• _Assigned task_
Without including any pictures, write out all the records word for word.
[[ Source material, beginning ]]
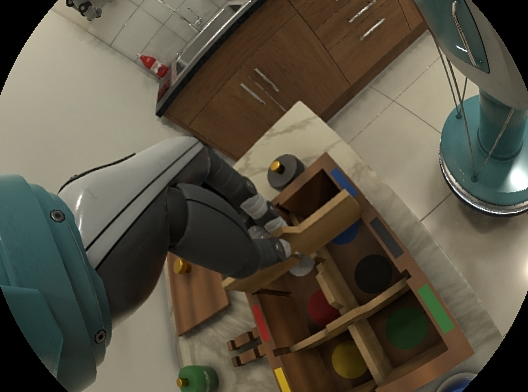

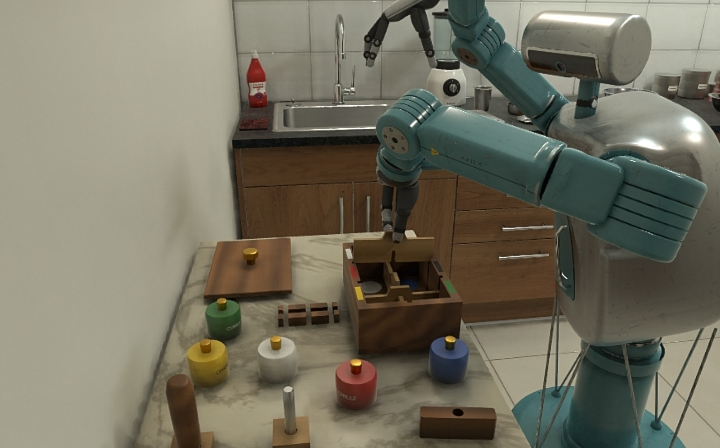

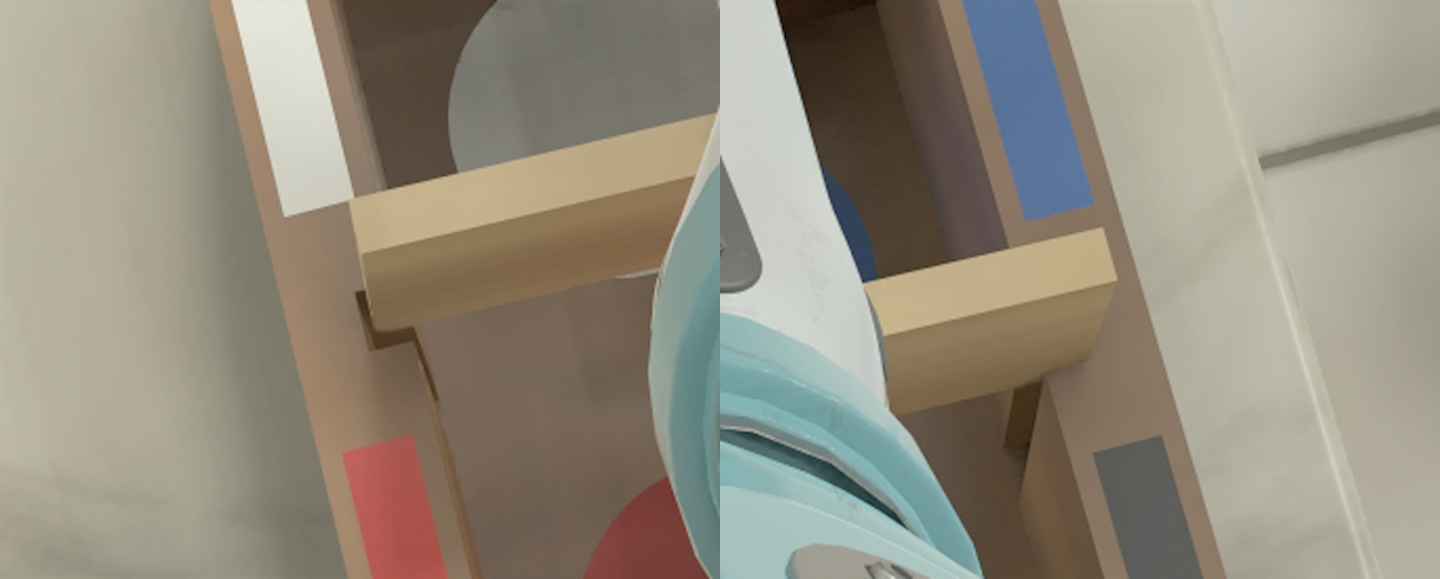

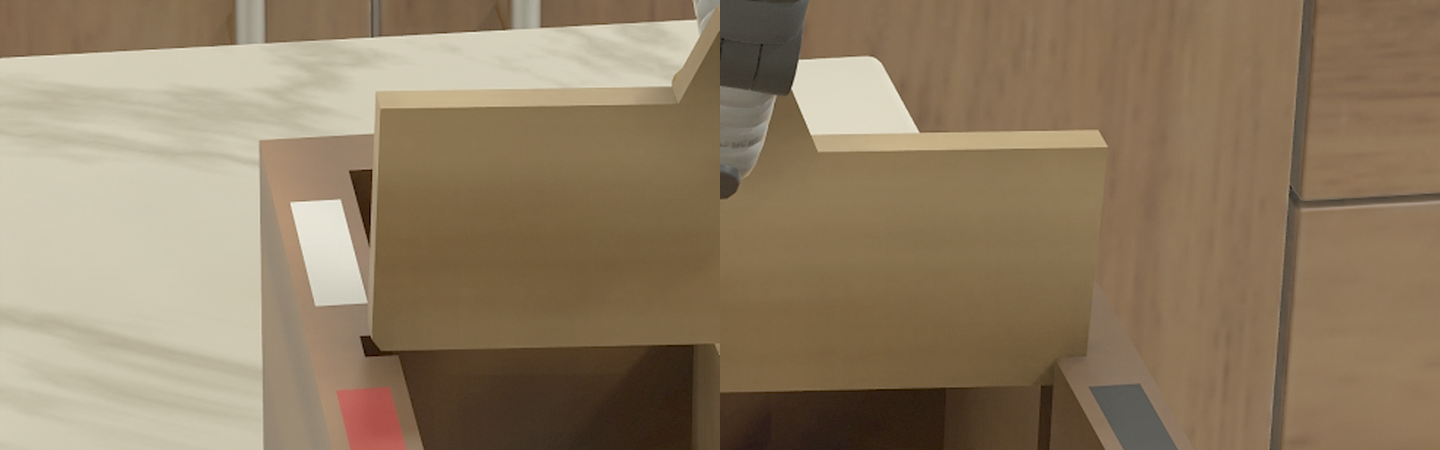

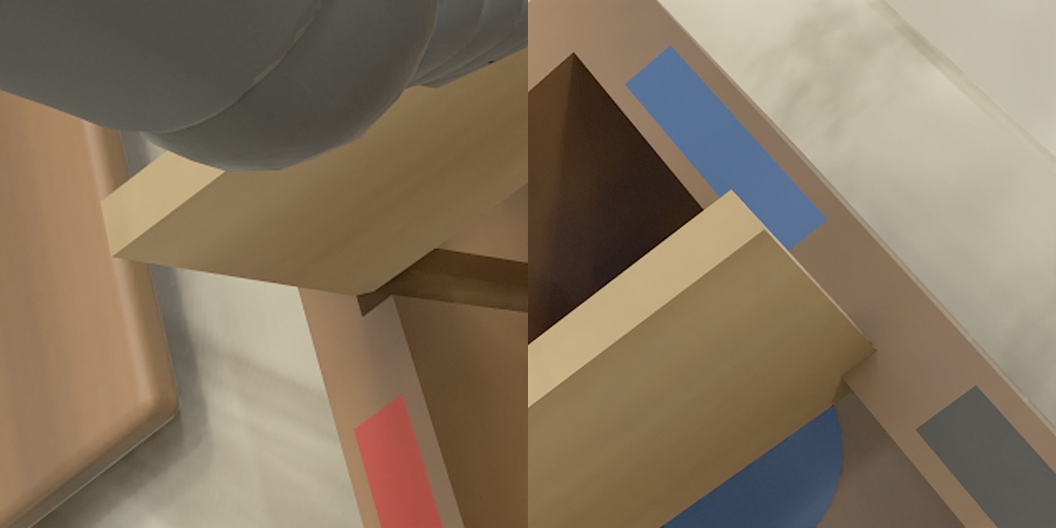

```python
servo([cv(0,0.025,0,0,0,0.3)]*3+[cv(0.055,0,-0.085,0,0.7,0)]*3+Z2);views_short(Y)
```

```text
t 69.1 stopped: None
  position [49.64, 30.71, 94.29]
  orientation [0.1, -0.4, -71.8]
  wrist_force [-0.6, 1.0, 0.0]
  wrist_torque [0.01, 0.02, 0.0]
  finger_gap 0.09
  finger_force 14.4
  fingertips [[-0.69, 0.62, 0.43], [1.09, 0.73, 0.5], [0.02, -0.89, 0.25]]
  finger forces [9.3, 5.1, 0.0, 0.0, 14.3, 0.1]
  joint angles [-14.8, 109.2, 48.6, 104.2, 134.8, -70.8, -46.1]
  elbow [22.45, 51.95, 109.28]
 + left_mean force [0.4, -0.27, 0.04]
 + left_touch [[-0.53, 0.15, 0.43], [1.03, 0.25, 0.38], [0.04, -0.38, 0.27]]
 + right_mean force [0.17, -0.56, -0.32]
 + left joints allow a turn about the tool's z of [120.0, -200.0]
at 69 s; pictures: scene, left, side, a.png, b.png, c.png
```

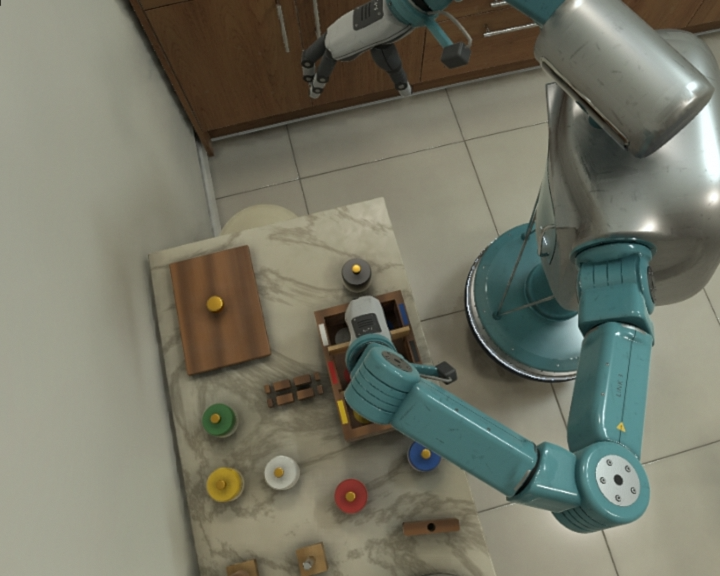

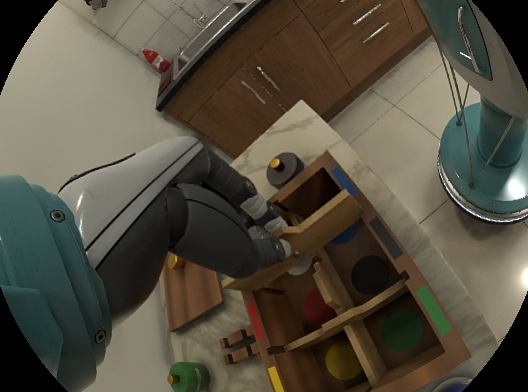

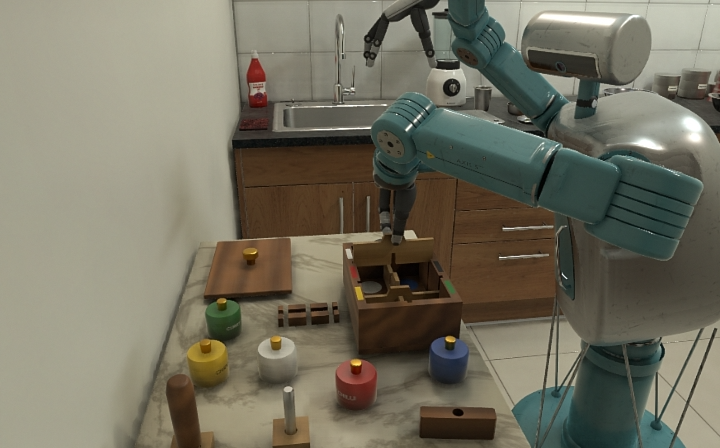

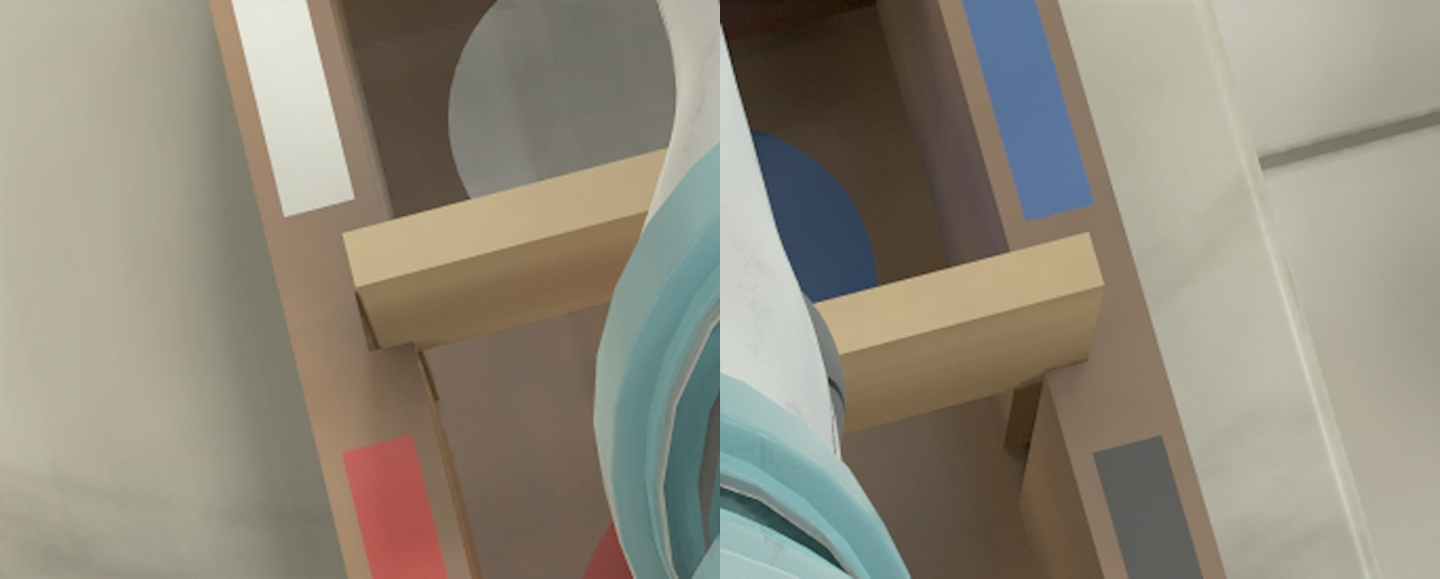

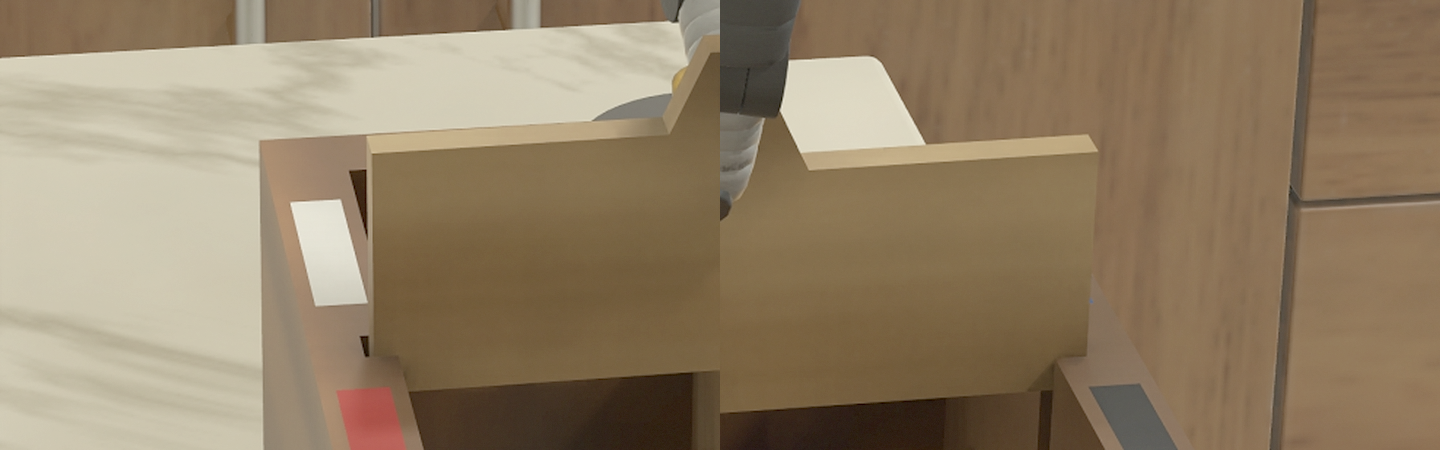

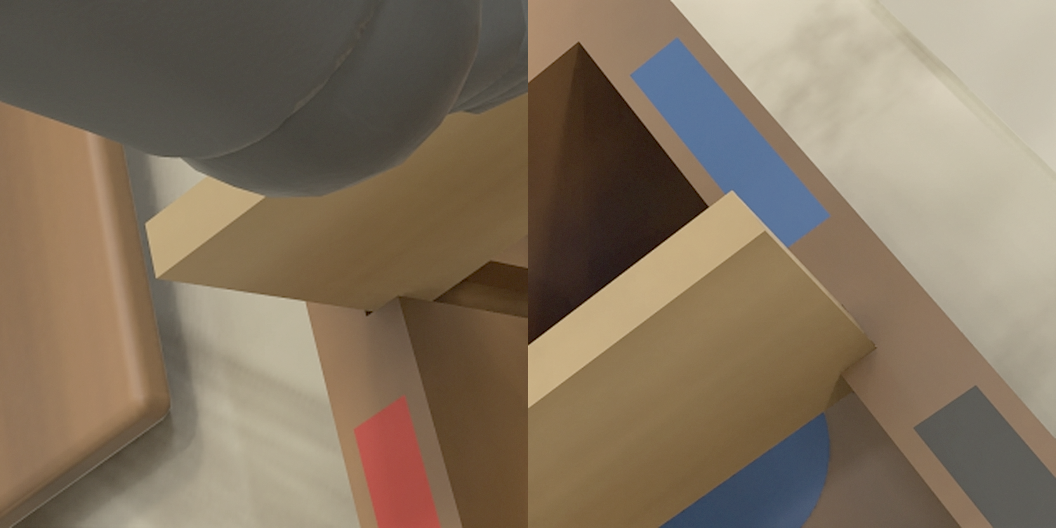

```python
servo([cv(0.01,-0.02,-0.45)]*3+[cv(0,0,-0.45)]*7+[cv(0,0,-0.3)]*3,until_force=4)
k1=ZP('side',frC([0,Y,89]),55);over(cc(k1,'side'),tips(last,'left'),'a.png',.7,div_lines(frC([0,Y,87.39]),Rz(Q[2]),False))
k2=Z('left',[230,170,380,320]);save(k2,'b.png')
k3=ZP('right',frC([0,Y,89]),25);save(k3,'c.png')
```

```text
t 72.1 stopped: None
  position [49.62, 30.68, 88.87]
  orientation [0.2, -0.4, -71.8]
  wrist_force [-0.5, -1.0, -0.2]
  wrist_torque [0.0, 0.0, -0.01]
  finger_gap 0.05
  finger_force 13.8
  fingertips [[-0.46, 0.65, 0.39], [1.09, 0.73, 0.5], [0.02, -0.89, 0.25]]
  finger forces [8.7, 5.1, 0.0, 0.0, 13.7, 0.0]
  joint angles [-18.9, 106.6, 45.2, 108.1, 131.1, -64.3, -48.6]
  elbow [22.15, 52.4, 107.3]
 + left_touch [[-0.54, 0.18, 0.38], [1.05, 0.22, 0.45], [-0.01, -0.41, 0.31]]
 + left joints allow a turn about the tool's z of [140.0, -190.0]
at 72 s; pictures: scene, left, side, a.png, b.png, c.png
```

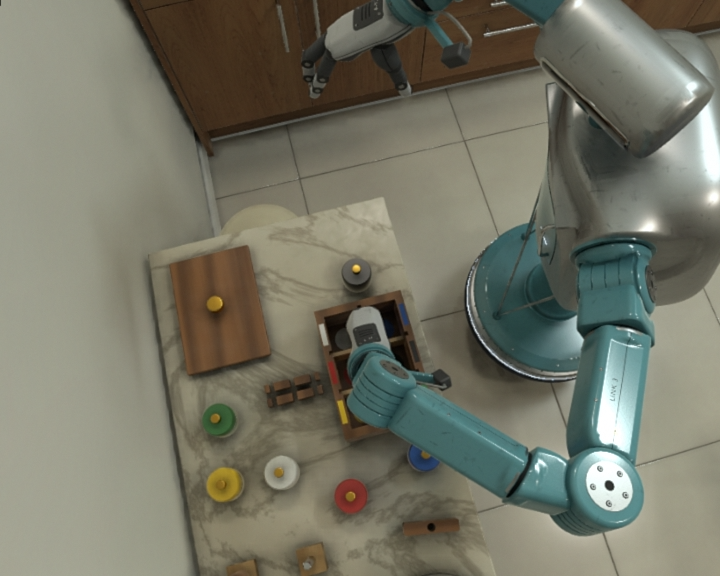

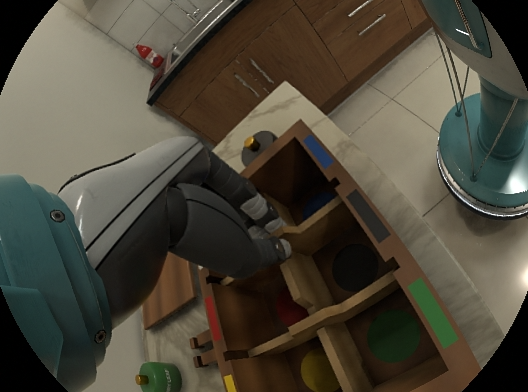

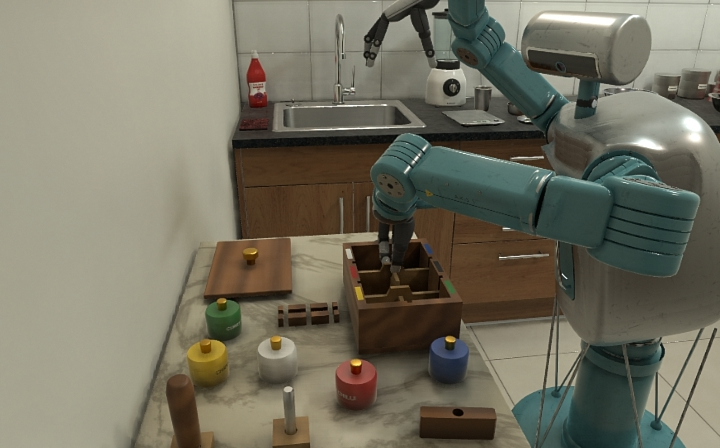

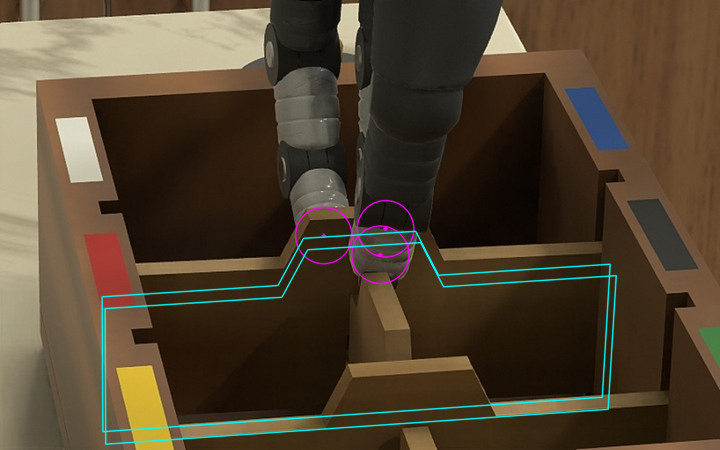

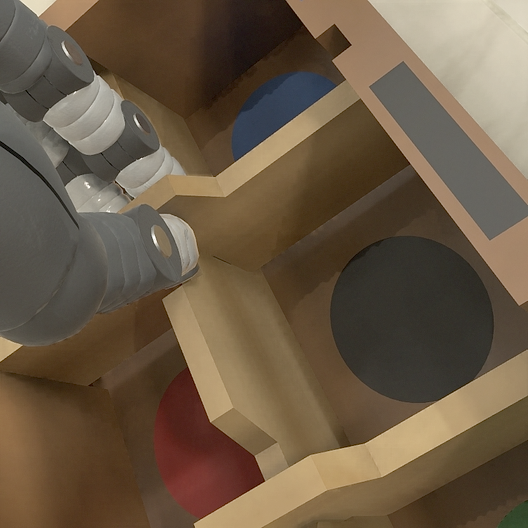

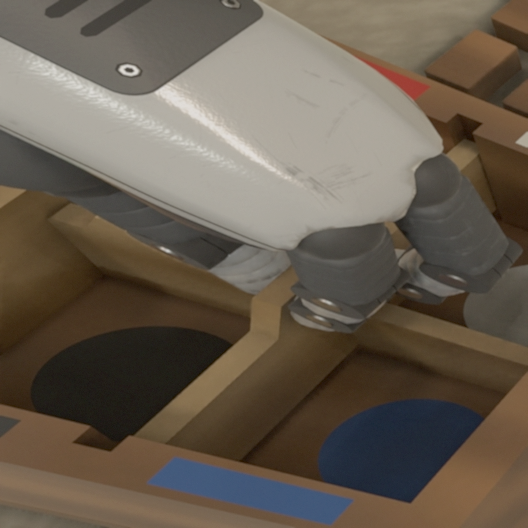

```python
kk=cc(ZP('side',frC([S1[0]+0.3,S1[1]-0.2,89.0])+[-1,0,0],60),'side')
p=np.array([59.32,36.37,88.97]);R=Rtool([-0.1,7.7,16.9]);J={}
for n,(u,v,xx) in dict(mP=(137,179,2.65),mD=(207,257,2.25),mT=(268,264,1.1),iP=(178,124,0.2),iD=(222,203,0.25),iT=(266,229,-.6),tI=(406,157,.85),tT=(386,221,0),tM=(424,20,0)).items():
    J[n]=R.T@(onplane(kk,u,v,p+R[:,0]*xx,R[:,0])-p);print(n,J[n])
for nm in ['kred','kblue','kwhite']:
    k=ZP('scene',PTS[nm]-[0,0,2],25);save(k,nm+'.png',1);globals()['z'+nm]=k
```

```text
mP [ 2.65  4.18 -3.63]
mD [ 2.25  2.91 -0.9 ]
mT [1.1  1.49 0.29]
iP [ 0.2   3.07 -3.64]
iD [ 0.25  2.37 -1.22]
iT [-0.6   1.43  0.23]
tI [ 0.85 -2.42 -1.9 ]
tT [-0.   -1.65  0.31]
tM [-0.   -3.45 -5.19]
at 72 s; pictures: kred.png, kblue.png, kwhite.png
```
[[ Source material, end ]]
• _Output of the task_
```python
servo([cv(0,0.025,0,0,0,0.3)]*3+[cv(0.055,0,-0.085,0,0.7,0)]*3+Z2);views_short(Y)
```

```text
t 69.1 stopped: None
  position [49.64, 30.71, 94.29]
  orientation [0.1, -0.4, -71.8]
  wrist_force [-0.6, 1.0, 0.0]
  wrist_torque [0.01, 0.02, 0.0]
  finger_gap 0.09
  finger_force 14.4
  fingertips [[-0.69, 0.62, 0.43], [1.09, 0.73, 0.5], [0.02, -0.89, 0.25]]
  finger forces [9.3, 5.1, 0.0, 0.0, 14.3, 0.1]
  joint angles [-14.8, 109.2, 48.6, 104.2, 134.8, -70.8, -46.1]
  elbow [22.45, 51.95, 109.28]
 + left_mean force [0.4, -0.27, 0.04]
 + left_touch [[-0.53, 0.15, 0.43], [1.03, 0.25, 0.38], [0.04, -0.38, 0.27]]
 + right_mean force [0.17, -0.56, -0.32]
 + left joints allow a turn about the tool's z of [120.0, -200.0]
at 69 s; pictures: scene, left, side, a.png, b.png, c.png
```







```python
servo([cv(0.01,-0.02,-0.45)]*3+[cv(0,0,-0.45)]*7+[cv(0,0,-0.3)]*3,until_force=4)
k1=ZP('side',frC([0,Y,89]),55);over(cc(k1,'side'),tips(last,'left'),'a.png',.7,div_lines(frC([0,Y,87.39]),Rz(Q[2]),False))
k2=Z('left',[230,170,380,320]);save(k2,'b.png')
k3=ZP('right',frC([0,Y,89]),25);save(k3,'c.png')
```

```text
t 72.1 stopped: None
  position [49.62, 30.68, 88.87]
  orientation [0.2, -0.4, -71.8]
  wrist_force [-0.5, -1.0, -0.2]
  wrist_torque [0.0, 0.0, -0.01]
  finger_gap 0.05
  finger_force 13.8
  fingertips [[-0.46, 0.65, 0.39], [1.09, 0.73, 0.5], [0.02, -0.89, 0.25]]
  finger forces [8.7, 5.1, 0.0, 0.0, 13.7, 0.0]
  joint angles [-18.9, 106.6, 45.2, 108.1, 131.1, -64.3, -48.6]
  elbow [22.15, 52.4, 107.3]
 + left_touch [[-0.54, 0.18, 0.38], [1.05, 0.22, 0.45], [-0.01, -0.41, 0.31]]
 + left joints allow a turn about the tool's z of [140.0, -190.0]
at 72 s; pictures: scene, left, side, a.png, b.png, c.png
```







```python
kk=cc(ZP('side',frC([S1[0]+0.3,S1[1]-0.2,89.0])+[-1,0,0],60),'side')
p=np.array([59.32,36.37,88.97]);R=Rtool([-0.1,7.7,16.9]);J={}
for n,(u,v,xx) in dict(mP=(137,179,2.65),mD=(207,257,2.25),mT=(268,264,1.1),iP=(178,124,0.2),iD=(222,203,0.25),iT=(266,229,-.6),tI=(406,157,.85),tT=(386,221,0),tM=(424,20,0)).items():
    J[n]=R.T@(onplane(kk,u,v,p+R[:,0]*xx,R[:,0])-p);print(n,J[n])
for nm in ['kred','kblue','kwhite']:
    k=ZP('scene',PTS[nm]-[0,0,2],25);save(k,nm+'.png',1);globals()['z'+nm]=k
```

```text
mP [ 2.65  4.18 -3.63]
mD [ 2.25  2.91 -0.9 ]
mT [1.1  1.49 0.29]
iP [ 0.2   3.07 -3.64]
iD [ 0.25  2.37 -1.22]
iT [-0.6   1.43  0.23]
tI [ 0.85 -2.42 -1.9 ]
tT [-0.   -1.65  0.31]
tM [-0.   -3.45 -5.19]
at 72 s; pictures: kred.png, kblue.png, kwhite.png
```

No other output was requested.